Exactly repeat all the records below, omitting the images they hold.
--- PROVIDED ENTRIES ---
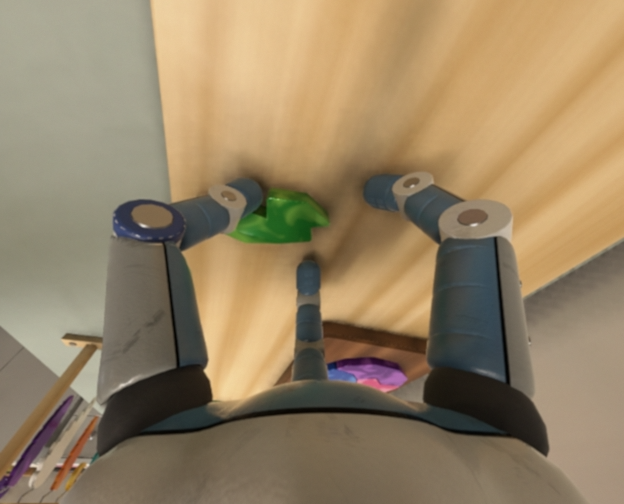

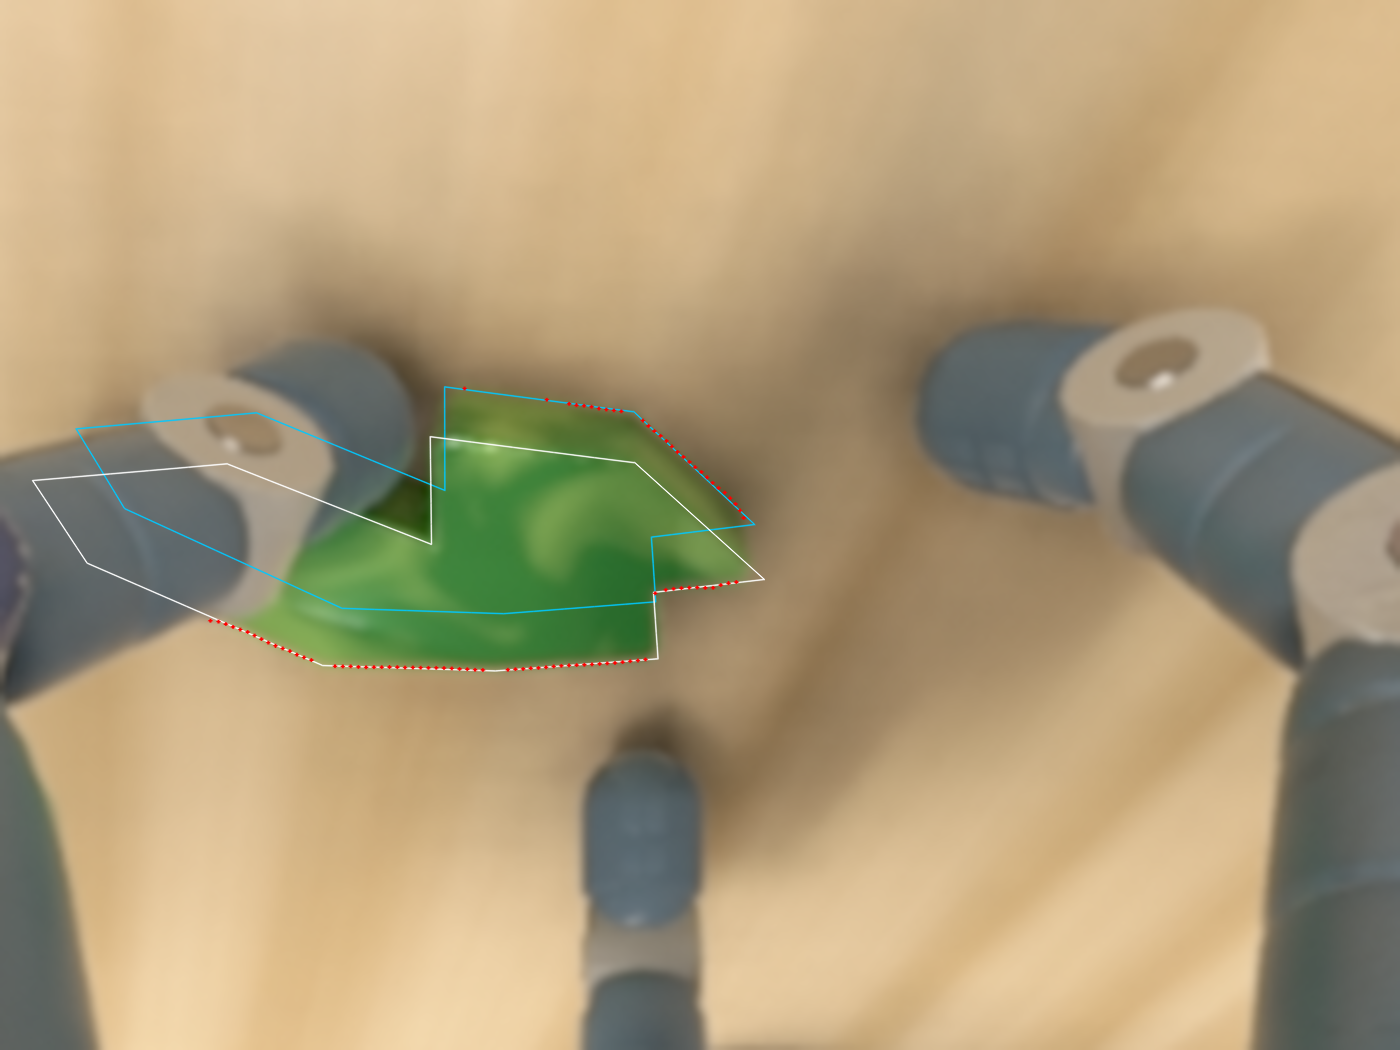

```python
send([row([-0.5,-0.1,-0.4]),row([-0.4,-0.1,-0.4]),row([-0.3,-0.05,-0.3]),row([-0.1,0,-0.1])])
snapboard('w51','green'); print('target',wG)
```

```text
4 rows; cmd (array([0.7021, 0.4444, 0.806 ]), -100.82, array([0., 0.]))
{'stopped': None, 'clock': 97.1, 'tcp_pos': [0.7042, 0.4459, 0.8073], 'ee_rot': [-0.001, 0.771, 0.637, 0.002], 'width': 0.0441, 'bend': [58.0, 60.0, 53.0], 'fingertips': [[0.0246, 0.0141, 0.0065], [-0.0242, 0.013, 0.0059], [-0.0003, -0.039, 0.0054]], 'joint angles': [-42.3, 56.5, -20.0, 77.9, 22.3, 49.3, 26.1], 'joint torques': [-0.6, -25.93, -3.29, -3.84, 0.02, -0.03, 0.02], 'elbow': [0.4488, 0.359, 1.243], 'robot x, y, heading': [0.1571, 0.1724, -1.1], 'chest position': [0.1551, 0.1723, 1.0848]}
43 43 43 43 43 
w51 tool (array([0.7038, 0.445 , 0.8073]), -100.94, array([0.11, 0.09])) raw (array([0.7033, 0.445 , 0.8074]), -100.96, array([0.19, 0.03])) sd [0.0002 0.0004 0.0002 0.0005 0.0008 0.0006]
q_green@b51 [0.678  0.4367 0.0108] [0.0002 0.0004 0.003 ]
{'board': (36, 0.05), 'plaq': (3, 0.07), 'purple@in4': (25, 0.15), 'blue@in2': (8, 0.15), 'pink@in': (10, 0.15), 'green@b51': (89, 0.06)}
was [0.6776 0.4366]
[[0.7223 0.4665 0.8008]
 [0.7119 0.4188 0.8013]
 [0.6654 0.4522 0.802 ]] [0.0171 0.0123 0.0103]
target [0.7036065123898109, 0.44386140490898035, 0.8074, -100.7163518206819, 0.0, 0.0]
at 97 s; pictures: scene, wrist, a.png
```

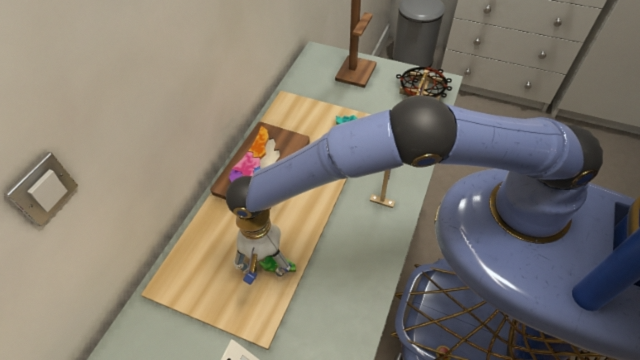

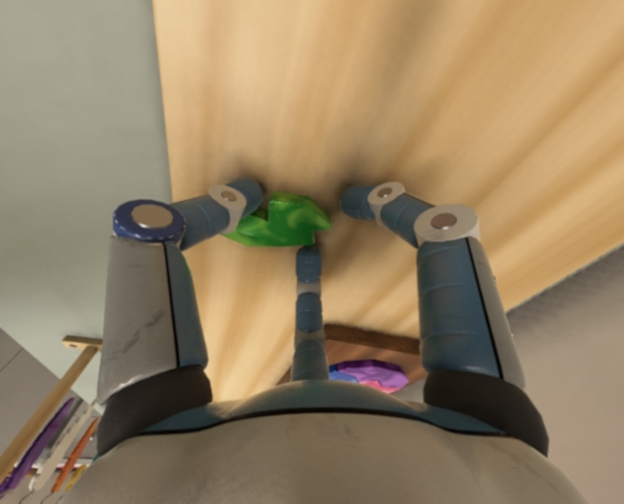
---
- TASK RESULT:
```python
send([row([-0.5,-0.1,-0.4]),row([-0.4,-0.1,-0.4]),row([-0.3,-0.05,-0.3]),row([-0.1,0,-0.1])])
snapboard('w51','green'); print('target',wG)
```

```text
4 rows; cmd (array([0.7021, 0.4444, 0.806 ]), -100.82, array([0., 0.]))
{'stopped': None, 'clock': 97.1, 'tcp_pos': [0.7042, 0.4459, 0.8073], 'ee_rot': [-0.001, 0.771, 0.637, 0.002], 'width': 0.0441, 'bend': [58.0, 60.0, 53.0], 'fingertips': [[0.0246, 0.0141, 0.0065], [-0.0242, 0.013, 0.0059], [-0.0003, -0.039, 0.0054]], 'joint angles': [-42.3, 56.5, -20.0, 77.9, 22.3, 49.3, 26.1], 'joint torques': [-0.6, -25.93, -3.29, -3.84, 0.02, -0.03, 0.02], 'elbow': [0.4488, 0.359, 1.243], 'robot x, y, heading': [0.1571, 0.1724, -1.1], 'chest position': [0.1551, 0.1723, 1.0848]}
43 43 43 43 43 
w51 tool (array([0.7038, 0.445 , 0.8073]), -100.94, array([0.11, 0.09])) raw (array([0.7033, 0.445 , 0.8074]), -100.96, array([0.19, 0.03])) sd [0.0002 0.0004 0.0002 0.0005 0.0008 0.0006]
q_green@b51 [0.678  0.4367 0.0108] [0.0002 0.0004 0.003 ]
{'board': (36, 0.05), 'plaq': (3, 0.07), 'purple@in4': (25, 0.15), 'blue@in2': (8, 0.15), 'pink@in': (10, 0.15), 'green@b51': (89, 0.06)}
was [0.6776 0.4366]
[[0.7223 0.4665 0.8008]
 [0.7119 0.4188 0.8013]
 [0.6654 0.4522 0.802 ]] [0.0171 0.0123 0.0103]
target [0.7036065123898109, 0.44386140490898035, 0.8074, -100.7163518206819, 0.0, 0.0]
at 97 s; pictures: scene, wrist, a.png
```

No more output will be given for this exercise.